Как ни тяжело было Дэви, он понимал, что для Кена, который двигался, точно оглушенный, и только временами через силу делал вид, что занят работой, ожидание, пока привезут тело Марго, было беспросветным мраком. Всё это утро Дэви придумывал для него какие-то занятия, стараясь создать видимость, что Кен ему необходим, но пальцы Кена вскоре переставали двигаться, и он сидел, уставясь куда-то вдаль, с застывшим и изможденным лицом.
У Дэви дело шло не лучше, работа потеряла в его глазах всякое значение, хотя он обладал преимуществом, которого был лишен Кен, – после похорон у него начнется другая жизнь. Вики провела у них всю ночь, и Дэви впервые видел, как она прикасается к его брату, говорит с ним, держит его руку и сидит с ним рядом, и не ощущал в себе ревности, за которую ему всегда бывало так стыдно.
– Никогда ещё мы с тобой не были так близки, – сказал ей Дэви, когда Кен под вечер задремал на диване. Дэви сидел напротив неё у заваленного бумагами стола; протянув руку, он накрыл ладонью пальцы Вики. – Даже это, – прошептал он, пожимая её руку, – даже это сближает нас с тобой больше, чем всё, что было между нами раньше. Я часто говорил себе, что ты не любила меня, когда я был так сильно в тебя влюблен, и что, когда ты меня полюбила, я уже был другим. Мне казалось, что мы с тобой шагаем не в ногу. И я думал, что так и пройду всю жизнь не в ногу с тобой…
– Не много же счастья от такой любви, – заметила Вики.
– Я и не надеялся, что буду счастлив, – сказал Дэви. – Я хотел быть с тобой на любых условиях. Но сейчас всё так, как если бы мы полюбили друг друга в одно и то же время.

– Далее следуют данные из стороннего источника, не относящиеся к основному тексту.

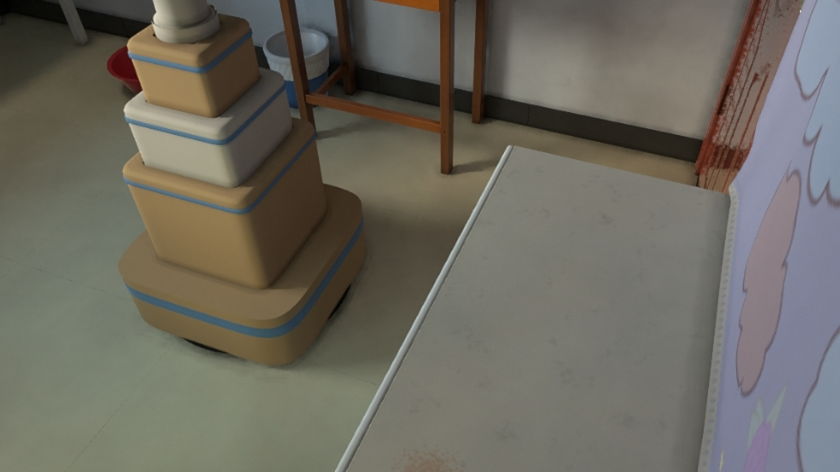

На следующий день он и Кен встретились с Волратом у гробовщика. О том, чтобы устроить отпевание в доме Волрата, не могло быть и речи, и было решено сделать это в церкви. То есть решали Дэви и Дуг, Кен не произнес ни слова. Готовность Дуга во всем советоваться с ними была лишь замаскированным предложением дружбы, которое Дуг затруднялся высказать словами; поэтому встреча была большим испытанием для Дэви, который видел, что Дуг подавляет готовую вырваться мольбу. Расстаться с ним у дверей было всё равно, что повернуться спиной во время разговора. Дэви предложил ему пойти посидеть с ними в мастерской, и лицо Волрата просветлело; но он тут же сдержанно отказался, словно повинуясь тайному приказу властной силы, которая с некоторых пор стала ему ненавистна.
Ночью Кен, оцепеневший от горя, неожиданно разразился припадком ярости. Он медленно перелистывал составленные Дэви заявки на патенты и вдруг, стукнув кулаком по пачке бумаг, вскочил со стула с искаженным от отчаяния лицом.
– На кой черт всё это! – выкрикнул он. – На кой черт строить планы и надеяться, когда всё равно ничего не выходит или надежды сбываются так, что тебе после этого жить не хочется! Всё время воображаешь, что если план грандиозен, а желание достаточно сильно, то уж наверняка не попадешь впросак. И каждый раз шлепаешься в лужу на потеху людям! И смешнее всего мы с тобой.